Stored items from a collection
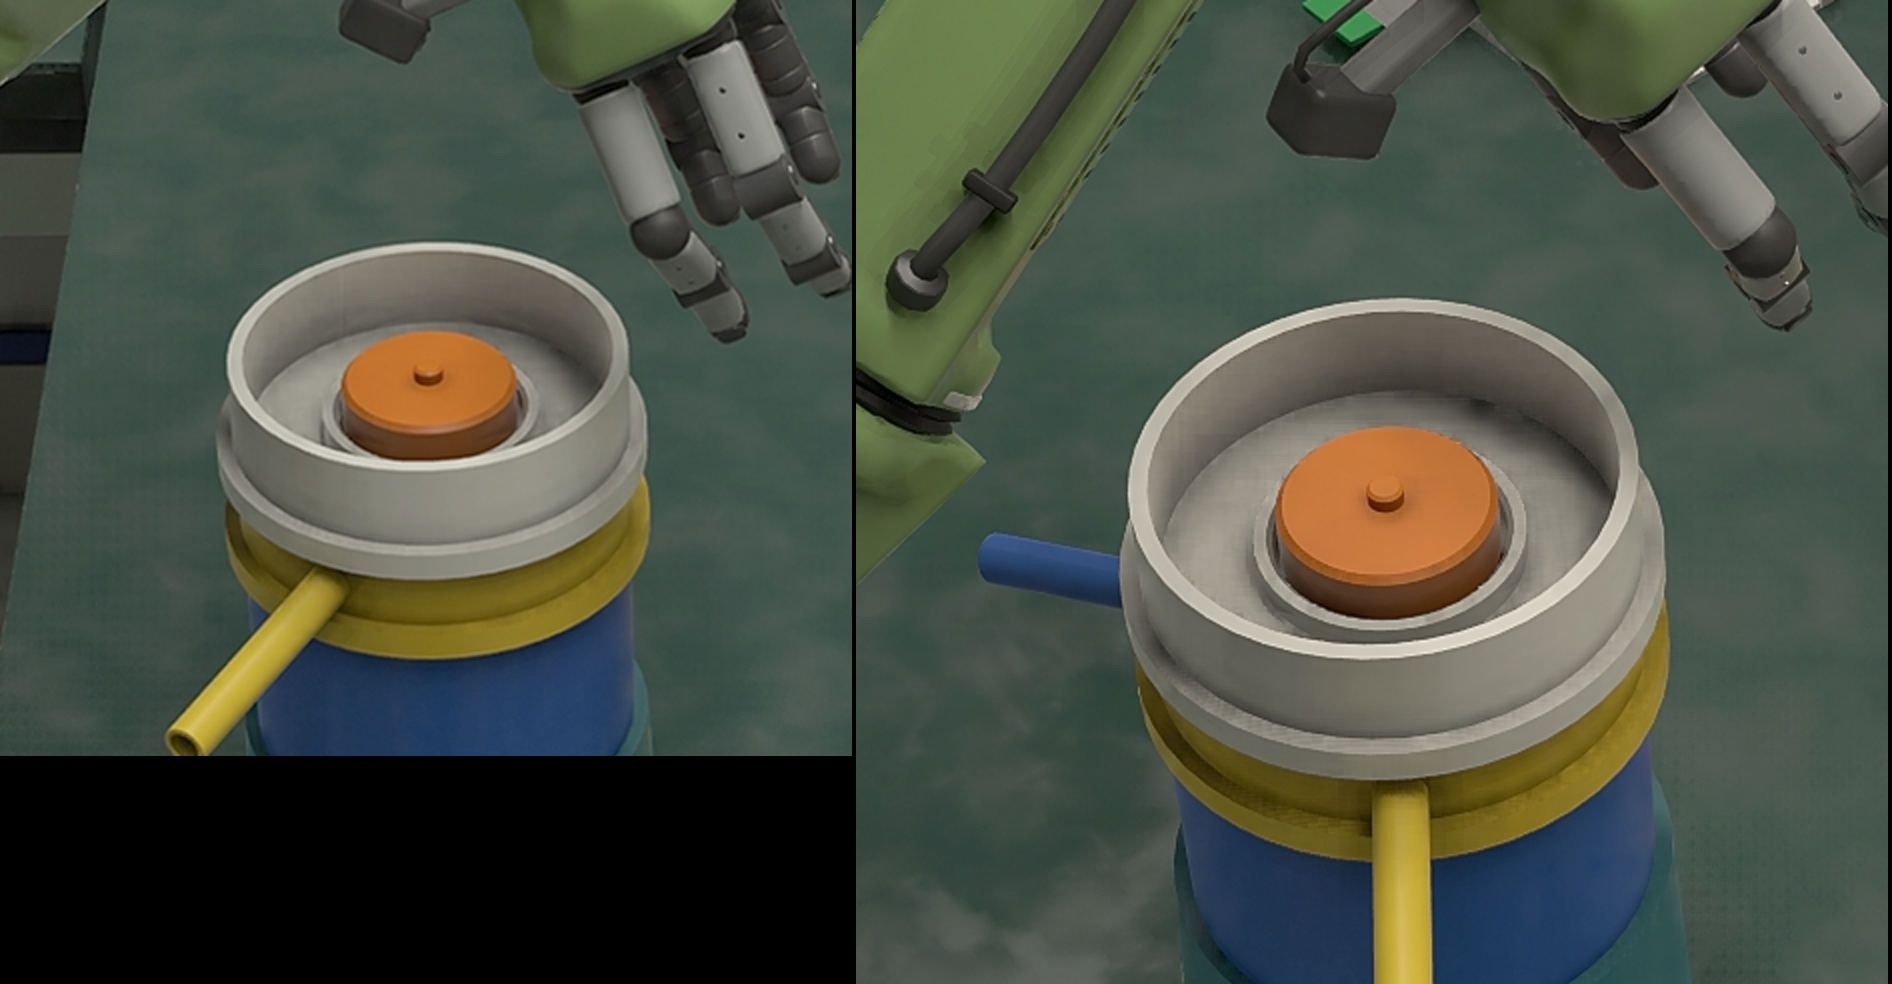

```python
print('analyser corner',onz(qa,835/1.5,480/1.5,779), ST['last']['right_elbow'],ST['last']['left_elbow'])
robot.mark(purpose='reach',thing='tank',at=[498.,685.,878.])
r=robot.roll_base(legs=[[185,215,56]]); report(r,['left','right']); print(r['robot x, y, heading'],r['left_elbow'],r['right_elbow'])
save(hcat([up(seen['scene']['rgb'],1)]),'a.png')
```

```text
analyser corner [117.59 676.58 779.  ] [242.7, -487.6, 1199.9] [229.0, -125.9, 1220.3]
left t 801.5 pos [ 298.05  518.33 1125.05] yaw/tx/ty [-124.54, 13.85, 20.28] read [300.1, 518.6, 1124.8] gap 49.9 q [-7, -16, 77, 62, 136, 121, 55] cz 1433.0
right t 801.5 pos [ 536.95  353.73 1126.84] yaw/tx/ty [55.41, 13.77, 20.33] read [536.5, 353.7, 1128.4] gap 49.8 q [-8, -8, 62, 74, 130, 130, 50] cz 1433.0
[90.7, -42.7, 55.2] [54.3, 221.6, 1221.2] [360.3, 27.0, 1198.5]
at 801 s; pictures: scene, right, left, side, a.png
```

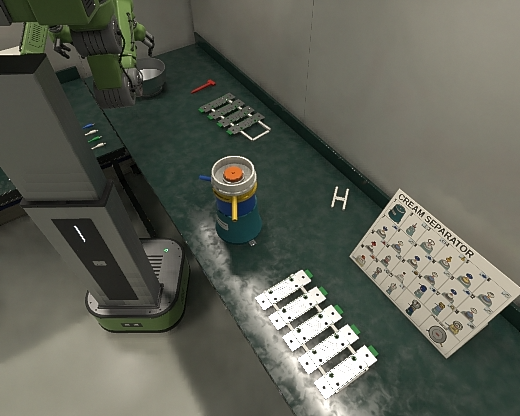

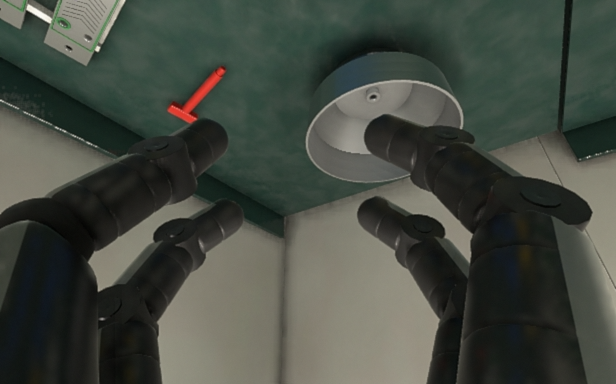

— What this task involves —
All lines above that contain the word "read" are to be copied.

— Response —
left t 801.5 pos [ 298.05  518.33 1125.05] yaw/tx/ty [-124.54, 13.85, 20.28] read [300.1, 518.6, 1124.8] gap 49.9 q [-7, -16, 77, 62, 136, 121, 55] cz 1433.0
right t 801.5 pos [ 536.95  353.73 1126.84] yaw/tx/ty [55.41, 13.77, 20.33] read [536.5, 353.7, 1128.4] gap 49.8 q [-8, -8, 62, 74, 130, 130, 50] cz 1433.0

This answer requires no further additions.